Nicolas Hulot, invité hier de deux radios nationales, a affirmé qu’il existerait un « devoir des riches », sociétés ou individus « qui ont un peu de marge de manoeuvre », d’aider les pays pauvres du Sud.

« L’idée qu’on puisse, nous en Europe, en Occident, raisonner derrière nos frontières et s’affranchir des réalités au Sud, ça ne marche plus dans un monde mobile, dans un monde nomade », a-t-il déclaré sur France Inter.

Rédacteur en chef du « journal inattendu » de RTL, il a insisté sur la nécessité d’un partage des richesses entre le Nord et le Sud, prônant une « Europe ouverte, vers le Sud ».

L’écologiste, dont le film « Le syndrome du Titanic » sort en salle mercredi, a mis en garde contre le risque, selon lui, de « condamner ceux que le système oublie à une double peine, être exclu et, en plus, condamné à rester les bras croisés, si possible avec le sourire ».

La crise écologique va « aggraver les difficultés » de cette « humanité qui souffre », entraînant humiliations et frustrations, a-t-il prétendu.
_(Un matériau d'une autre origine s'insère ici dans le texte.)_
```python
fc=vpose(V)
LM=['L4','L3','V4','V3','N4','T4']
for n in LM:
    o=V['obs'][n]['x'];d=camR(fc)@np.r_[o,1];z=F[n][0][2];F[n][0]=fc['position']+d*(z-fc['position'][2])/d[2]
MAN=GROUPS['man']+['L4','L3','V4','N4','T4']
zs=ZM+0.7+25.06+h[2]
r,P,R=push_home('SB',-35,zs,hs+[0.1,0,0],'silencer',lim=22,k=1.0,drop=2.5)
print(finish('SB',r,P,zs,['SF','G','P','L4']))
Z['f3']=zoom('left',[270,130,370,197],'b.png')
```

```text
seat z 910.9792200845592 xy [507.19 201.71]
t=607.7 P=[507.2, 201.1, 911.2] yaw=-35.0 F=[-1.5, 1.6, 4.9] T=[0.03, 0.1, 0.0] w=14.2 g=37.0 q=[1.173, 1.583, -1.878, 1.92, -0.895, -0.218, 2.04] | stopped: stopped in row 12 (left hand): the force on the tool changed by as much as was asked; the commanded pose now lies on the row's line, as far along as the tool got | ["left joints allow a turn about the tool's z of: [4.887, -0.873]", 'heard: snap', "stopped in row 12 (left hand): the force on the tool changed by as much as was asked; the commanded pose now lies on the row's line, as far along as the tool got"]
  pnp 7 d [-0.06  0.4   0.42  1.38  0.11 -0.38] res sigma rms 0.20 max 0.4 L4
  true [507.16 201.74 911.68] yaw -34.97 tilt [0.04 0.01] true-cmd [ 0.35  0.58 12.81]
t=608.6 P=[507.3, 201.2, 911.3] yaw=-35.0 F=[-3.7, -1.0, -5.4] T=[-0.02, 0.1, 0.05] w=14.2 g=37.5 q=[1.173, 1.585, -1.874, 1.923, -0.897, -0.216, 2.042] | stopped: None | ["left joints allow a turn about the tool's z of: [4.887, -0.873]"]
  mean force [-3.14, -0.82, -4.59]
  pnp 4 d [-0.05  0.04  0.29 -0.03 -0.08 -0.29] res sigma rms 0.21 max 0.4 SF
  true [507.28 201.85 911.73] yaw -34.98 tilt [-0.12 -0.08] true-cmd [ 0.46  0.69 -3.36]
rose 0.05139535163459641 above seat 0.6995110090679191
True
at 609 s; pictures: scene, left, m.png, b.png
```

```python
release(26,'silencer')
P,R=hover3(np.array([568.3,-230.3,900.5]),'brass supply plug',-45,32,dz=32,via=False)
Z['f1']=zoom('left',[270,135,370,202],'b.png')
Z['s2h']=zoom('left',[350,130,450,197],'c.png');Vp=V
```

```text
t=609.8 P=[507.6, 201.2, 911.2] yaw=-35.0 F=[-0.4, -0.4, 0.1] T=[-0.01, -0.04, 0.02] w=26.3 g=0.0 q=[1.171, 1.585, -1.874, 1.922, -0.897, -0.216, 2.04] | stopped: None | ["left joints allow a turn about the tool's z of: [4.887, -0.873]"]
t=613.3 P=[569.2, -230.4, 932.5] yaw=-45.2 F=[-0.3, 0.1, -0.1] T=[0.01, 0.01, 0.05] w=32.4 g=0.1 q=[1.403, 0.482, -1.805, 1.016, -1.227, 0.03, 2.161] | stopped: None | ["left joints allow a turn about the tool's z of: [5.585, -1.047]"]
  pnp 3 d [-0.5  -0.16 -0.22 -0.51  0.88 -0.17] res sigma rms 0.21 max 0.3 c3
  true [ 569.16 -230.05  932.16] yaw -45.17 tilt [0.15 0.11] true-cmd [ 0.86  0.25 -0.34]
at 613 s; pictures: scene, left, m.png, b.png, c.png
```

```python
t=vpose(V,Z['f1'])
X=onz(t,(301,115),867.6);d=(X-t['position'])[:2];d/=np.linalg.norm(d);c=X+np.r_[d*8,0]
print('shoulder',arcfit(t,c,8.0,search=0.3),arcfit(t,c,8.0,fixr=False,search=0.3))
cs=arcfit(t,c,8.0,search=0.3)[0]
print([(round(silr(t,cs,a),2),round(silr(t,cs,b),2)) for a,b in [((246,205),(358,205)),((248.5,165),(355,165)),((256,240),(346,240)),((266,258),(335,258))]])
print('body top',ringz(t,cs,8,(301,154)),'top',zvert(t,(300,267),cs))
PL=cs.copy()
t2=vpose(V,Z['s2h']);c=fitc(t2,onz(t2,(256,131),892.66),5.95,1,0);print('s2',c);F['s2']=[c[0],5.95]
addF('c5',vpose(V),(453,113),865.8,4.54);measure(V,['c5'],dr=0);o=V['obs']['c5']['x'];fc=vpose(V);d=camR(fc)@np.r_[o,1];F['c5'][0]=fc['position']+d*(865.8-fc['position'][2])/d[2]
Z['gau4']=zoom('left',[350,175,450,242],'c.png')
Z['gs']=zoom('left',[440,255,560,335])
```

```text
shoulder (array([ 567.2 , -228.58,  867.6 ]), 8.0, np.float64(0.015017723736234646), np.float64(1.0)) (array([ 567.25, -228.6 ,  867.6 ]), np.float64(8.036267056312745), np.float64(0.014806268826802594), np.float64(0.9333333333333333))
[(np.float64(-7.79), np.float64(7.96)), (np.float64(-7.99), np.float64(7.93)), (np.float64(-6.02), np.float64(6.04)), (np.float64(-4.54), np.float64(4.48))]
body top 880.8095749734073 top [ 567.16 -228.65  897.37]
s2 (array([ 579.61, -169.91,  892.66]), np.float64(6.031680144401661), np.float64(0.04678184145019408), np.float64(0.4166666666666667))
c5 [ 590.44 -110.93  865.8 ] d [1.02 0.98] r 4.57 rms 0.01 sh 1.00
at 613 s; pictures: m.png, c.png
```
« Si nous, on ne fait pas en sorte de partager nos richesses plus efficacement, cette palette de l’humanité-là réagira », a-t-il insisté, estimant qu’on « n’a pas le choix, au début du 21ème siècle » face aux « deux priorités à prendre en charge ».

Il faut, selon lui, « régler simultanément » les problèmes posés par « les contraintes physiques imposées à la planète », des contraintes qui sont aussi « climatiques », d’autre part les « contraintes sociales ».

Relevant la nécessité de « mutations profondes » alors que « la marche triomphante du progrès a pris du plomb dans l’aile », il a estimé que nous nous sommes « condamnés à être créatifs », pour « réinventer » une économie qui « passera par la régulation des Etats ».